Son identité reste un problème cependant et il regrette de n’avoir pas gardé un reste de son appartenance à Salonique, il reprend donc son patronyme de Nahoum et regrette le nom de sa mère « Beressi ». Peu à peu, il surmonte ce trouble et parvient à un accord avec lui-même.
Robert Badinter avait écrit le merveilleux hommage à IDISS sa Grand-mère venue de Bessarabie (Turquie). On dirait que ces bouleversements de leur vie enfantine ont produit chez ces deux personnages des capacités remarquables d’Humanité.
Il va se lancer dans l’écriture pour affiner « sa Méthode » et parler aux jeunes lecteurs : parmi ceux-ci il y a beaucoup de jeunes étrangers ou des Français migrants de régions différentes : Bretons devenus parisiens, des Alsaciens restés sur les terres d’accueil, des Italiens, des Turcs, des Grecs, des Anglais, des Polonais : Comment fait-on pour les intégrer dans notre univers en leur permettant de garder des rites familiaux, des cultures à rencontrer ? Mais cela paraît difficile en France…pourtant le respect existe, ainsi que l’entr’aide.
Trouver une façon claire de parler, de penser ; se dire que l’imprévu est toujours possible que l’incertitude est un principe fondamental : cela rend la vie plus passionnante, oblige à « se débrouiller » pour rester en vie ou atteindre l’objectif. La chute de la Pologne en face des Russes ou des Allemands, les Français qui prennent le maquis, les pandémies qui arrivent sans prévenir, il faut s’adapter. Cela donne des principes différents comme » Attends-toi à l’inconnu ! » Toutefois c’est ce que vit le Bébé qui arrive au monde, il est dépendant de son environnement et peu à peu il apprend à s’adapter. Si chaque être humain vit une aventure, on peut dire que chaque pays lui aussi vit une aventure selon son choix électoral ; Comprendre sa relation à l’environnement. Comment peser sur l’environnement ? Quels choix faire individuellement ou en groupe ? Comprendre permet la liberté pour Edgard Morin.

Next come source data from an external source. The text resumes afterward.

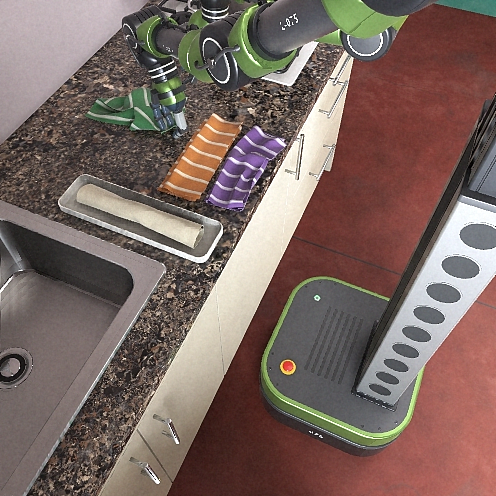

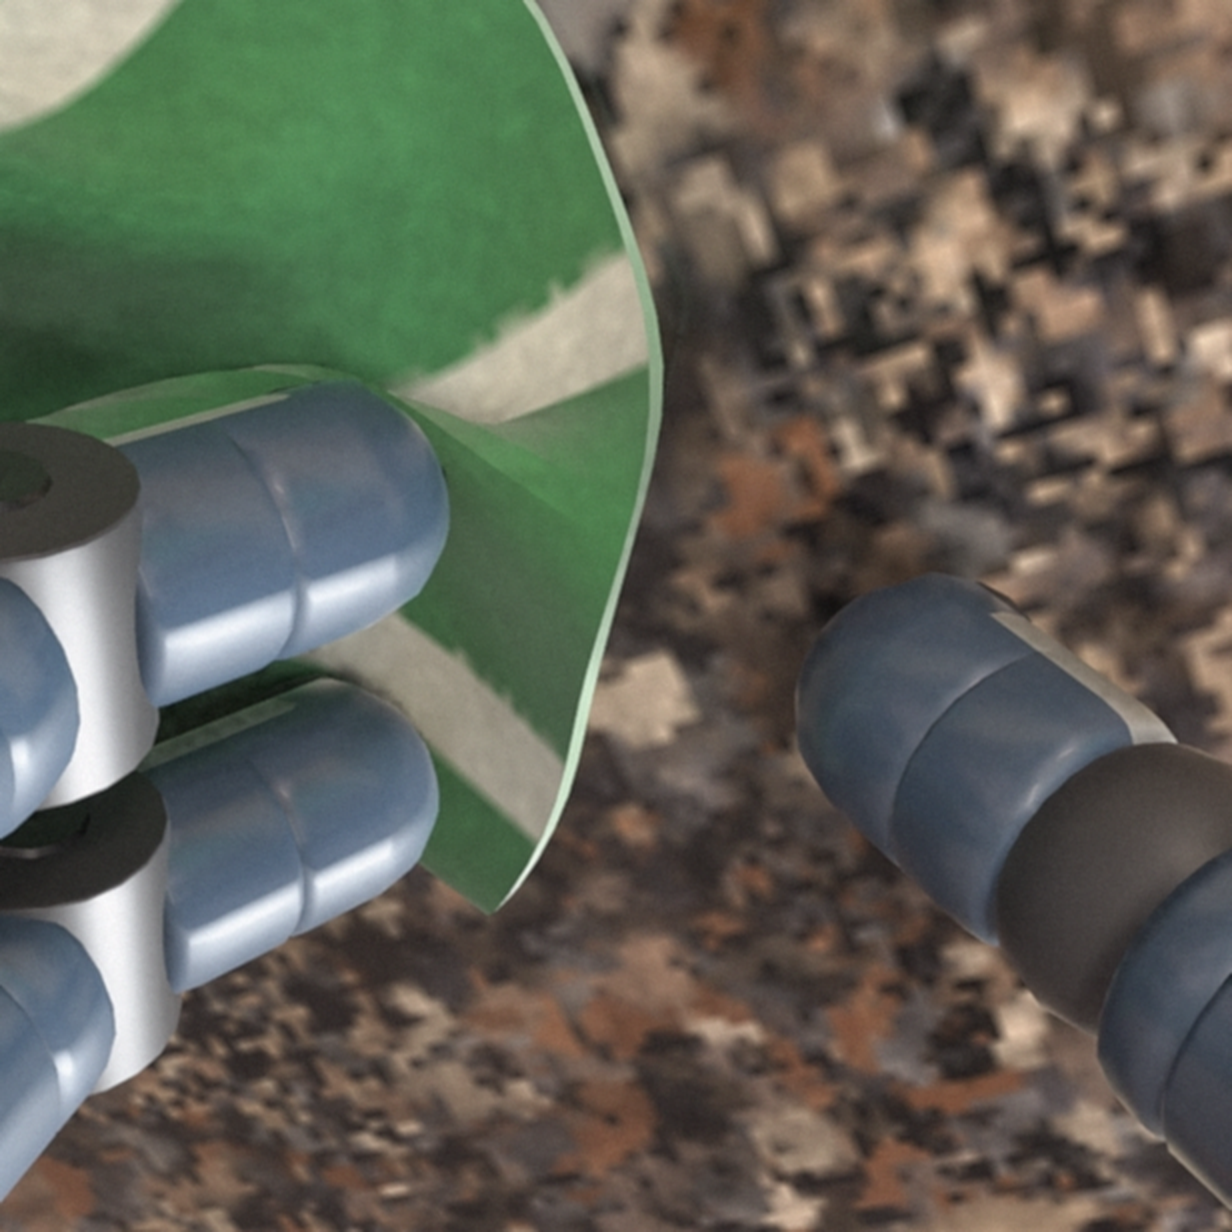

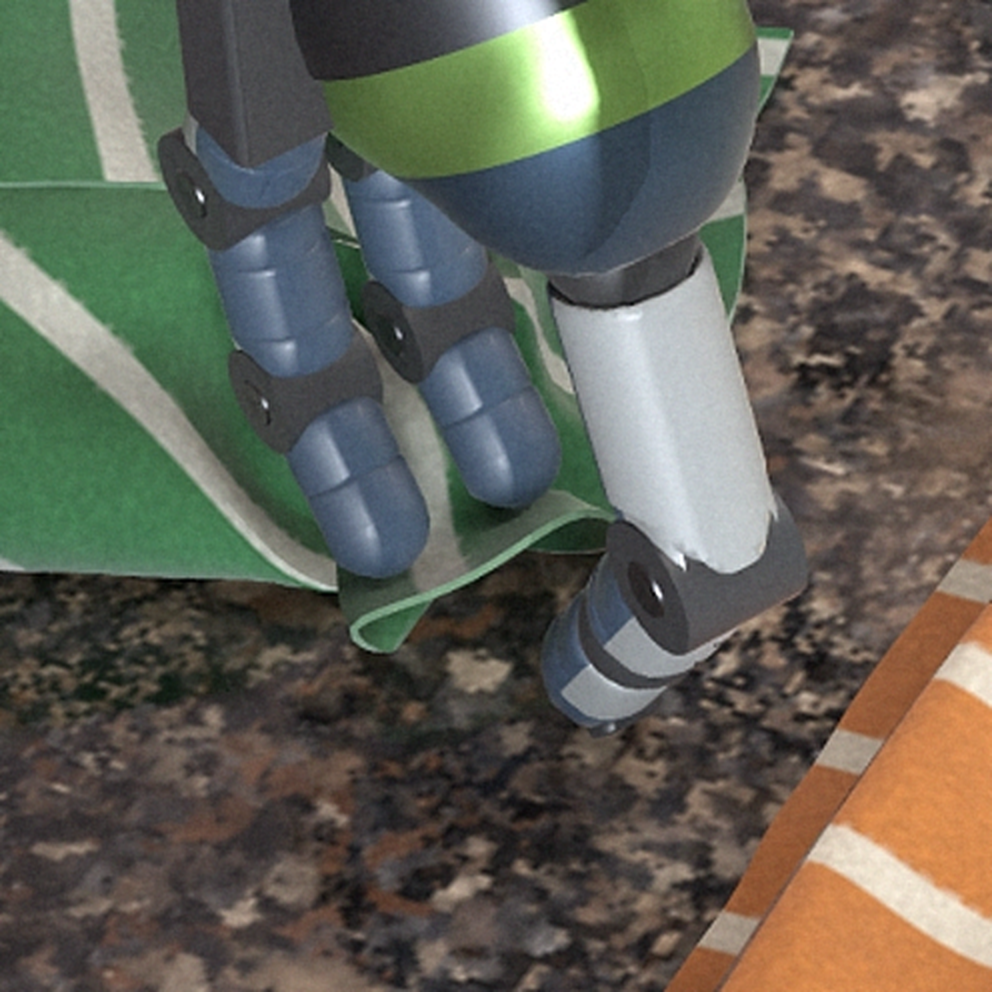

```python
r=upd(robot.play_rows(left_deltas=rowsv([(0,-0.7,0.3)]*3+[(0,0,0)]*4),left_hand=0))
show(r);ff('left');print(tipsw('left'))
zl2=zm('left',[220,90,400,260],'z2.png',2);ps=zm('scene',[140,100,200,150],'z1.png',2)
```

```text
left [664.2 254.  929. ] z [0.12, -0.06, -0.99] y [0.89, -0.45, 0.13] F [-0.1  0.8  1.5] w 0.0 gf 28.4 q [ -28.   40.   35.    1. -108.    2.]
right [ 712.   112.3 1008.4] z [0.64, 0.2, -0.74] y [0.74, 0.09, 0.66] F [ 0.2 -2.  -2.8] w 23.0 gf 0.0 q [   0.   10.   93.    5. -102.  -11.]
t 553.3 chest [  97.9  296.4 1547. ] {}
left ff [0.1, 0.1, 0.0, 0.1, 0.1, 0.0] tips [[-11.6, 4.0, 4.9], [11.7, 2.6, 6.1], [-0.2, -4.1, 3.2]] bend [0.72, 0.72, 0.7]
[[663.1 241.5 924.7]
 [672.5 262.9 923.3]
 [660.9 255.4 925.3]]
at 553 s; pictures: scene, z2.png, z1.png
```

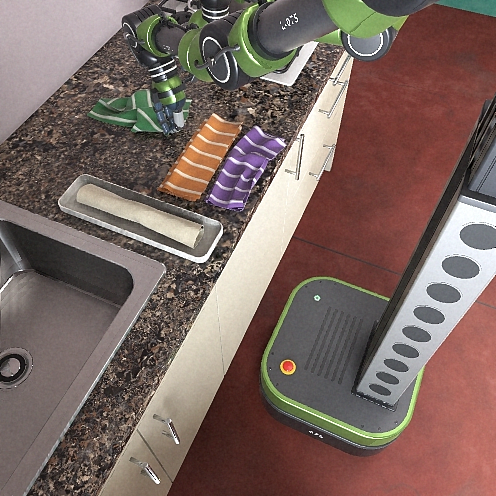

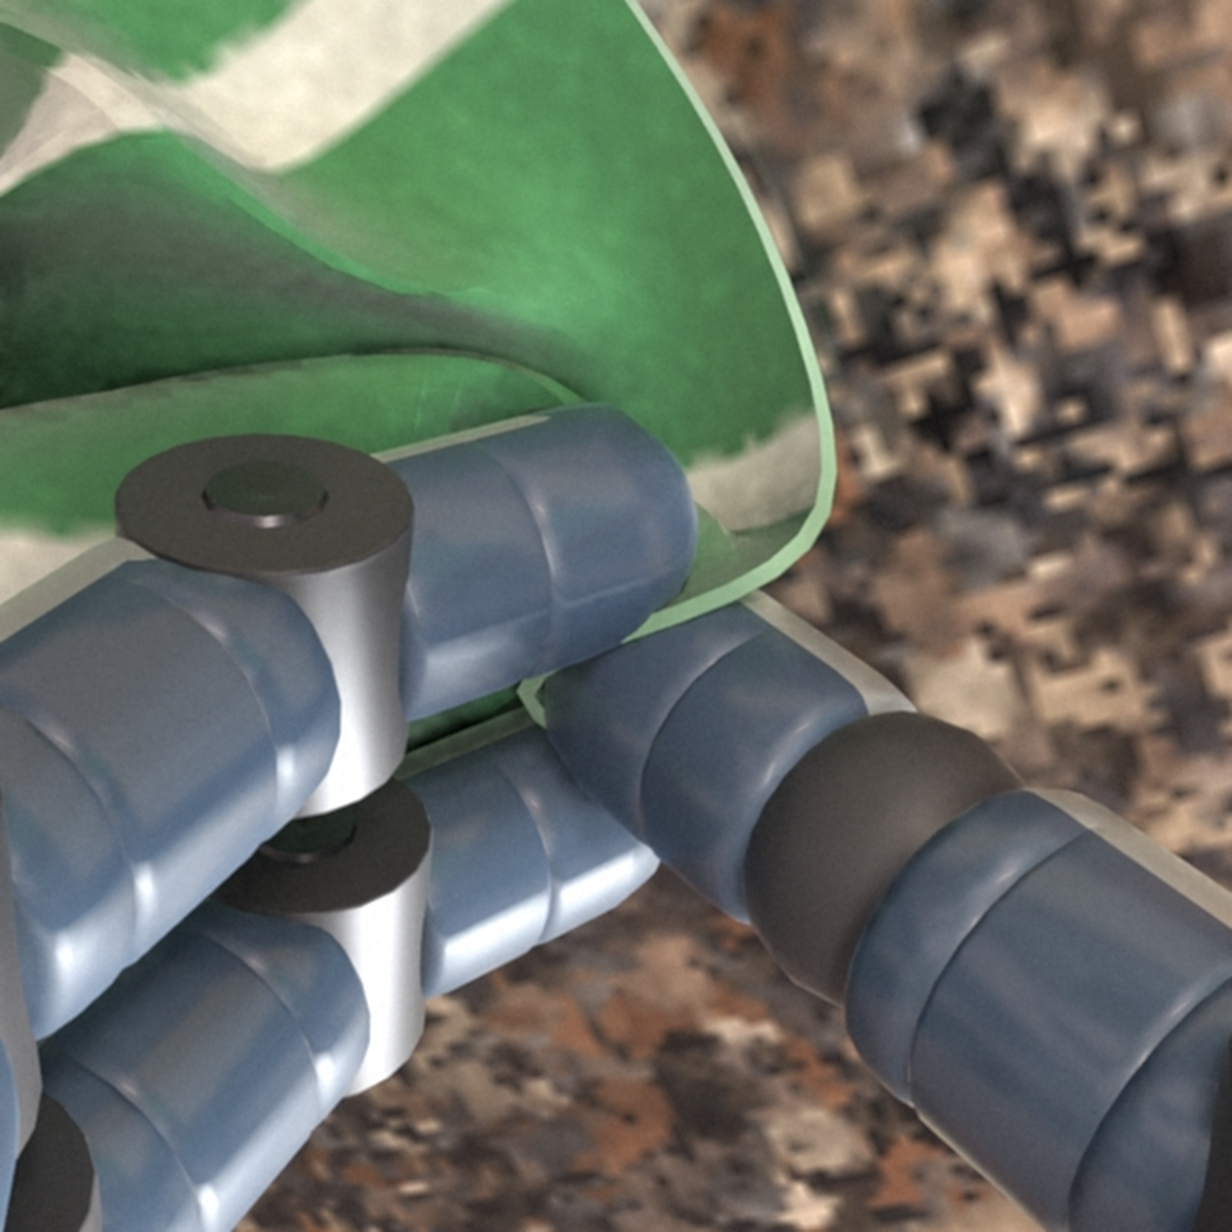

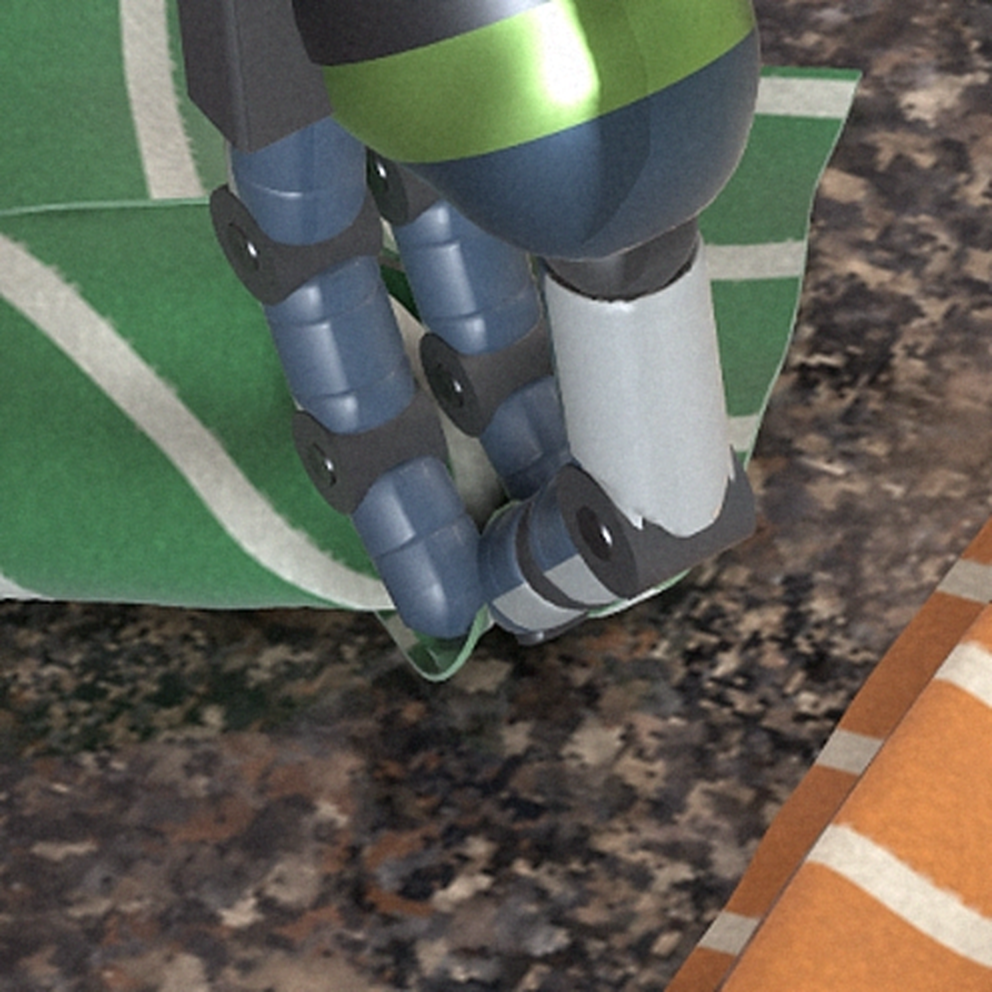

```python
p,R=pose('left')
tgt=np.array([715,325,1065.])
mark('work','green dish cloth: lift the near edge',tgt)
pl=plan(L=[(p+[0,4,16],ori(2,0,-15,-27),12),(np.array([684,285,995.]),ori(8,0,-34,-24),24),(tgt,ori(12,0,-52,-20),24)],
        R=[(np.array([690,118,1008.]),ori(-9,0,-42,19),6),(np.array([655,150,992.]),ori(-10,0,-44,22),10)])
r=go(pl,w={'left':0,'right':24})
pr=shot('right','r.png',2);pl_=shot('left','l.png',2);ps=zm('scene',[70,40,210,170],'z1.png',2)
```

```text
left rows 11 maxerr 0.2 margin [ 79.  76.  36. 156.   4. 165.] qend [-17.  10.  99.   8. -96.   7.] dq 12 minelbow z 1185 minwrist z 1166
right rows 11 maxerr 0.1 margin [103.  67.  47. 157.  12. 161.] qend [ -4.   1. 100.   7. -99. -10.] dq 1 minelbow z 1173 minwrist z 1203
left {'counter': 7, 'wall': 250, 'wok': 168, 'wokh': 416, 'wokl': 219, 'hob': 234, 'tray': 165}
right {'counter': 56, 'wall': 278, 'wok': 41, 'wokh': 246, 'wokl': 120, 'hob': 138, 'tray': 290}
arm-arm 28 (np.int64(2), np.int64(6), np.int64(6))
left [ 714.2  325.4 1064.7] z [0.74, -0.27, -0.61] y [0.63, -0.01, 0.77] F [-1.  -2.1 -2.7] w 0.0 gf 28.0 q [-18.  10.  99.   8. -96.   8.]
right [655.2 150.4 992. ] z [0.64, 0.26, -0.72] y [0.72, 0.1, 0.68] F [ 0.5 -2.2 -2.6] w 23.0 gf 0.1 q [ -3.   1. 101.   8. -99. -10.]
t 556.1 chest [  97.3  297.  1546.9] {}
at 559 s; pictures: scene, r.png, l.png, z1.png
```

Hiroshima fut un tournant 1945, En 1972, il comprend que la Terre est en danger de même que notre civilisation. Et que dire maintenant avec le « Transhumanisme et l’I A » ou les modifications de la durée de vie et des sociétés ?
Certains hommes se prennent pour Dieu et ont un pouvoir incontrôlé, les événements climatiques peuvent tout bouleverser ; et l’écrivain de dire que les hommes deviennent un peu fous parce qu’ils n’ont pas compris ce qu’est l’humanisme et la solidarité.
Je vous laisse découvrir les attitudes de cet homme sage qui a vraiment appris de ses expériences et peut aussi nous en parler. Cela me passionne particulièrement aujourd’hui pour de nombreuses raisons. Nous verrons son environnement d’amis remarquables : Michel Serres, Pascal Picq, Levy -Strauss – Jacques Monod et François Jacob,1961 prix Nobel de médecine. « Le hasard et la nécessité » J. Monod 1970. Quelles ouvertures ces chercheurs ont apporté au XXème Siècle !
Nous pourrons peut-être continuer sur ce sujet plus tard.
Merci à Sylvie, à Aurore de préparer ce thé reconstituant avec cake et petits biscuits. Cela permet de retrouver les amis, de finir une réflexion, de partir en riant pour une nouvelle quinzaine.
Nous nous retrouverons le 30 mars 2026 pour de nouvelles aventures.